Lors d’une audience à la cour d’appel de Paris le 17 janvier, en présence de Davis Breidenstein et d’un rassemblement de gilets jaunes mutilés, le parquet avait demandé confirmation du non-lieu.

Légalité du tournage contestée

Le 16 mars 2019, lors d’une manifestation sur les Champs-Elysées, cette policière de la BAC de Paris avait tiré 15 fois avec son LBD, notamment à l’endroit et au moment de la blessure de ce gilet jaune.

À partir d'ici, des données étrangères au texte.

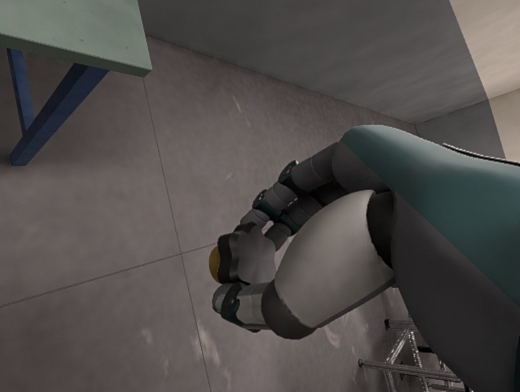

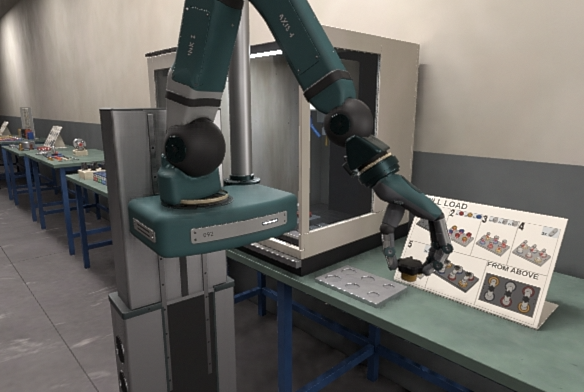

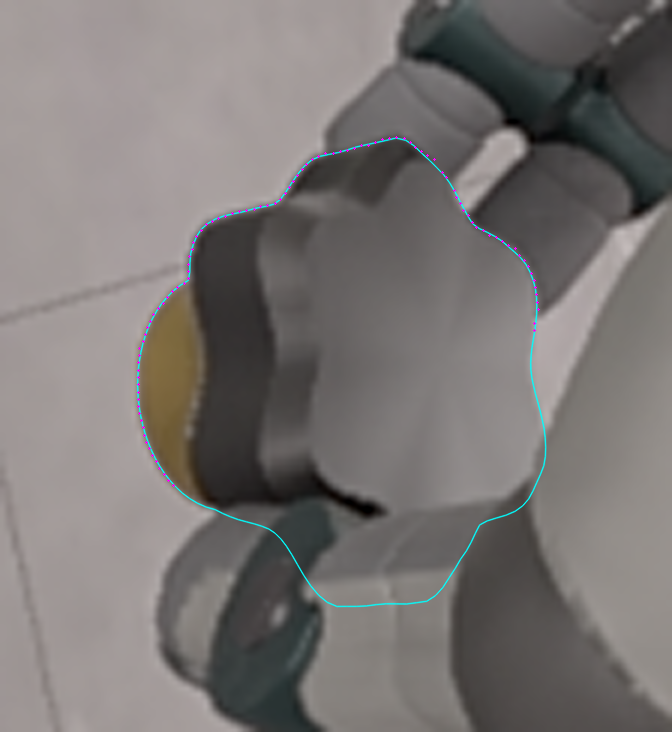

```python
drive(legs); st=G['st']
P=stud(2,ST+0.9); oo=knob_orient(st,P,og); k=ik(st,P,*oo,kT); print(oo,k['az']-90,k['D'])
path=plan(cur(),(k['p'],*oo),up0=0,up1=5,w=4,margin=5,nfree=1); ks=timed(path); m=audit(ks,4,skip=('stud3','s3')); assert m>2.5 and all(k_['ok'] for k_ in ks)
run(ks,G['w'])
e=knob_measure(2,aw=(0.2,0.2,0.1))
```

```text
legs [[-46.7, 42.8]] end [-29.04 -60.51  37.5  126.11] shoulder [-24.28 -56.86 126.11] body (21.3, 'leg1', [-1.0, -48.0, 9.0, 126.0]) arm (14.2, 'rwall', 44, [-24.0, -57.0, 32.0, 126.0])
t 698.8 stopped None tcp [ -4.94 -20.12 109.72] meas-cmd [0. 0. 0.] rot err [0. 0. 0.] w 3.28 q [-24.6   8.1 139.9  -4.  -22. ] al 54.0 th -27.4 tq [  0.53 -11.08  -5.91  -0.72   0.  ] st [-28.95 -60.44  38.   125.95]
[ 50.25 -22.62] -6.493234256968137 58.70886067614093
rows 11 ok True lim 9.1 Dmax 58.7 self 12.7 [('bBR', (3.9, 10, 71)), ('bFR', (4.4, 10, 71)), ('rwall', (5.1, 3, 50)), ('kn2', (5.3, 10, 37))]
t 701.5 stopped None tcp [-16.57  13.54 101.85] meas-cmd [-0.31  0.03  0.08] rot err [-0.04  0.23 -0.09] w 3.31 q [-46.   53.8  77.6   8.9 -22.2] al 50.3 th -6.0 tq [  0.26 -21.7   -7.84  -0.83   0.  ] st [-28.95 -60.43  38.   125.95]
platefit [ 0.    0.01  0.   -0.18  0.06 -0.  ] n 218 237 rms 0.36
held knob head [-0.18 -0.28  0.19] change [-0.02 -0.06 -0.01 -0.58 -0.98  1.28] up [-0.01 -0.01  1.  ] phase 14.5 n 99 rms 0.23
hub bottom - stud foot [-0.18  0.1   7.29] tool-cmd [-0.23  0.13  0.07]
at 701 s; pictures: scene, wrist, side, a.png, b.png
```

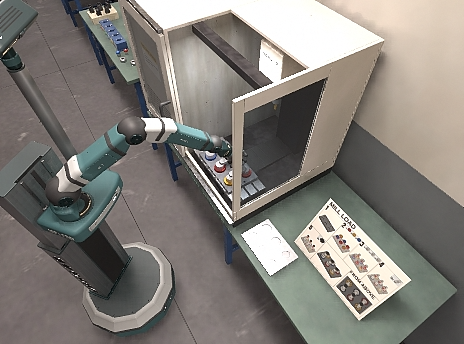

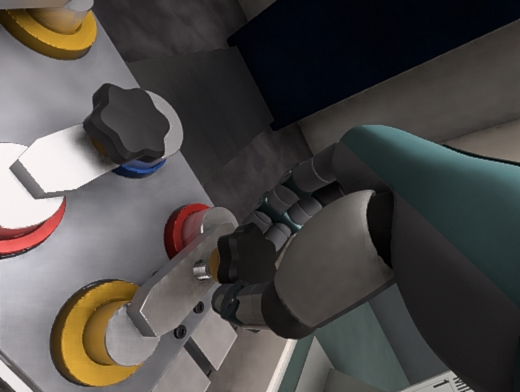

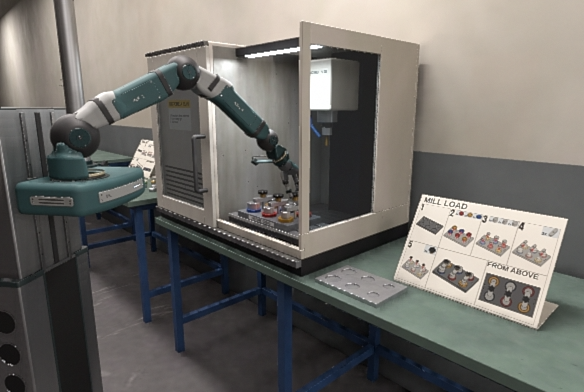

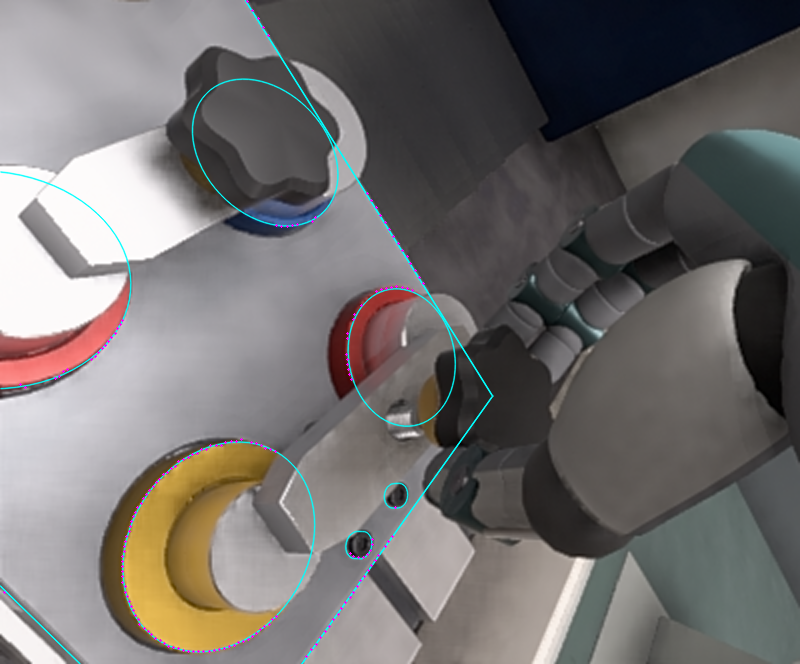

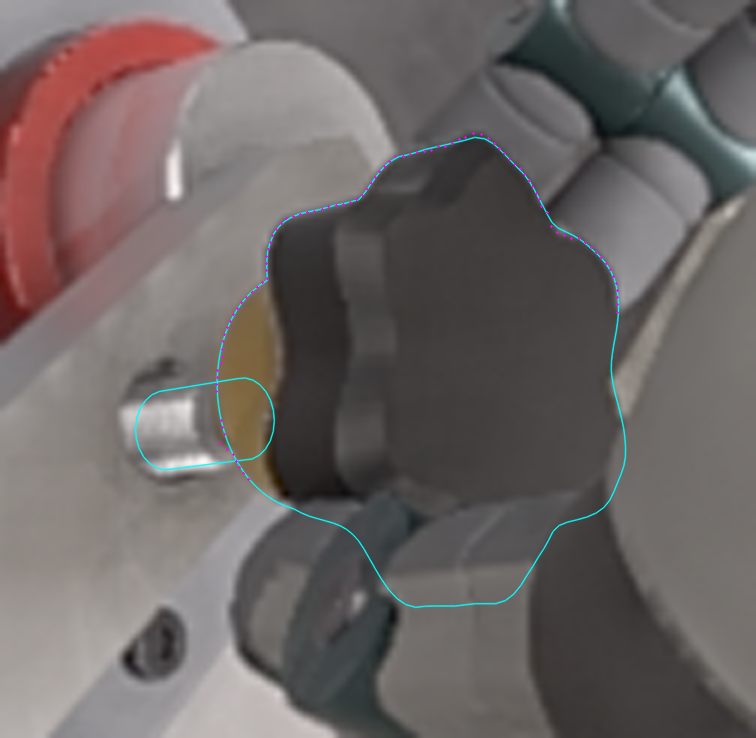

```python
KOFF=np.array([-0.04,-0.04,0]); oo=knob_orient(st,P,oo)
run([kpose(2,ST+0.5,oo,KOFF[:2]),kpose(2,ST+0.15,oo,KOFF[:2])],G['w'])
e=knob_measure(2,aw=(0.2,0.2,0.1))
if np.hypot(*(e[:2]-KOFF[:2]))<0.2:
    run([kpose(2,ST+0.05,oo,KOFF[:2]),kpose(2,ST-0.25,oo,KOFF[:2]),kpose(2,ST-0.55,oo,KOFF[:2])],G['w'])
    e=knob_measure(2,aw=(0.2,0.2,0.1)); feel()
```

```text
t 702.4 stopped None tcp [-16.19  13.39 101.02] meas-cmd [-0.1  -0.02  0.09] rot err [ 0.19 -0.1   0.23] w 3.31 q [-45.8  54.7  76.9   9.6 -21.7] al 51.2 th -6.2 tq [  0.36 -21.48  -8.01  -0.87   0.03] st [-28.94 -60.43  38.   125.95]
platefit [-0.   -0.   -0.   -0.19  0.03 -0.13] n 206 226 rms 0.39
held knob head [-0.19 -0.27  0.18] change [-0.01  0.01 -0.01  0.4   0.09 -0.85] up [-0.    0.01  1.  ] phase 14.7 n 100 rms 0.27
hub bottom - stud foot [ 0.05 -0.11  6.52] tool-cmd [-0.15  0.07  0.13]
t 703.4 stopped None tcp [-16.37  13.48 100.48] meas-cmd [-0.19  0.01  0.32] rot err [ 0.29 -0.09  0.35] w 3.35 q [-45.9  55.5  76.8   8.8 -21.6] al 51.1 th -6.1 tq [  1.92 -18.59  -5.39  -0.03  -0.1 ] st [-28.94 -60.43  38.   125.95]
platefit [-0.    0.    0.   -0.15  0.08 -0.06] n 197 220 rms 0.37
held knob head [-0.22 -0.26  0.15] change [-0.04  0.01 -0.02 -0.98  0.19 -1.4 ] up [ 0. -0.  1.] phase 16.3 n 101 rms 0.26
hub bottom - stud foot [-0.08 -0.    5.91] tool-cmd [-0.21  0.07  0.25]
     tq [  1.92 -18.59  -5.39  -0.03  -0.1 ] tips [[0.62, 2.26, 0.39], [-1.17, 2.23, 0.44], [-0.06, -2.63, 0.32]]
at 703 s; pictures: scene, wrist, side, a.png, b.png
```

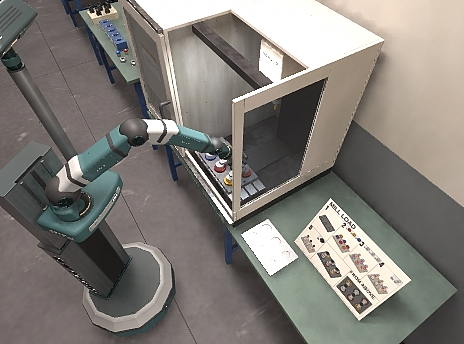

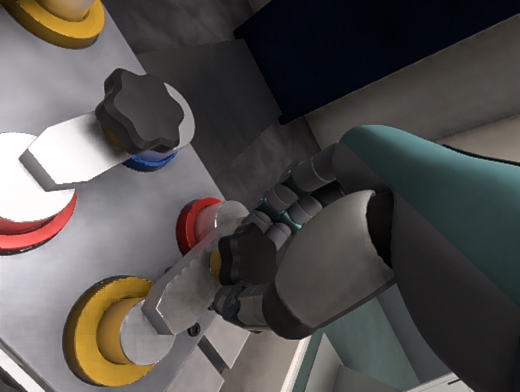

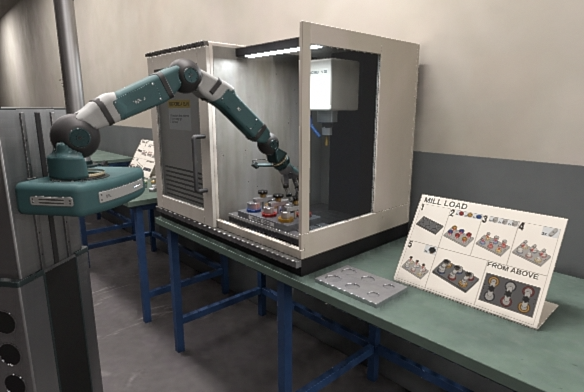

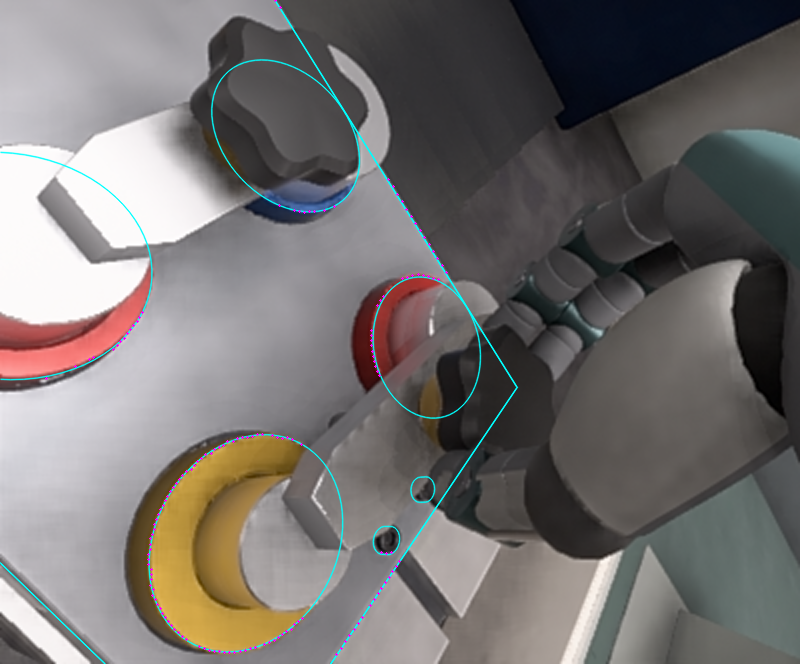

Lors de l’enquête, elle s’est dite « sûre » qu’elle n’avait pas touché David Breidenstein « puisque je n’ai pas tiré dans le haut du corps et qu’il ne nous lançait pas de projectile ». Les vidéos du 16 mars, filmées par la caméra de son LBD, ont été effacées. Pour le juge qui a signé le non-lieu en juillet, l’enquête a établi que « Marine V. doit être considérée comme l’auteur de la fusillade » de LBD en cause.

Mais vient ensuite la question de la légalité du tir : au moment de la blessure, « les policiers présents ont été exposés à des violences, menaces et agressions qui justifient l’usage des LBD », a tranché le juge. Lors d’une audition, David Breidenstein avait déclaré qu’il se promenait alors tranquillement sur les Champs-Elysées, à l’écart des personnes violentes, et ne représentait aucun danger.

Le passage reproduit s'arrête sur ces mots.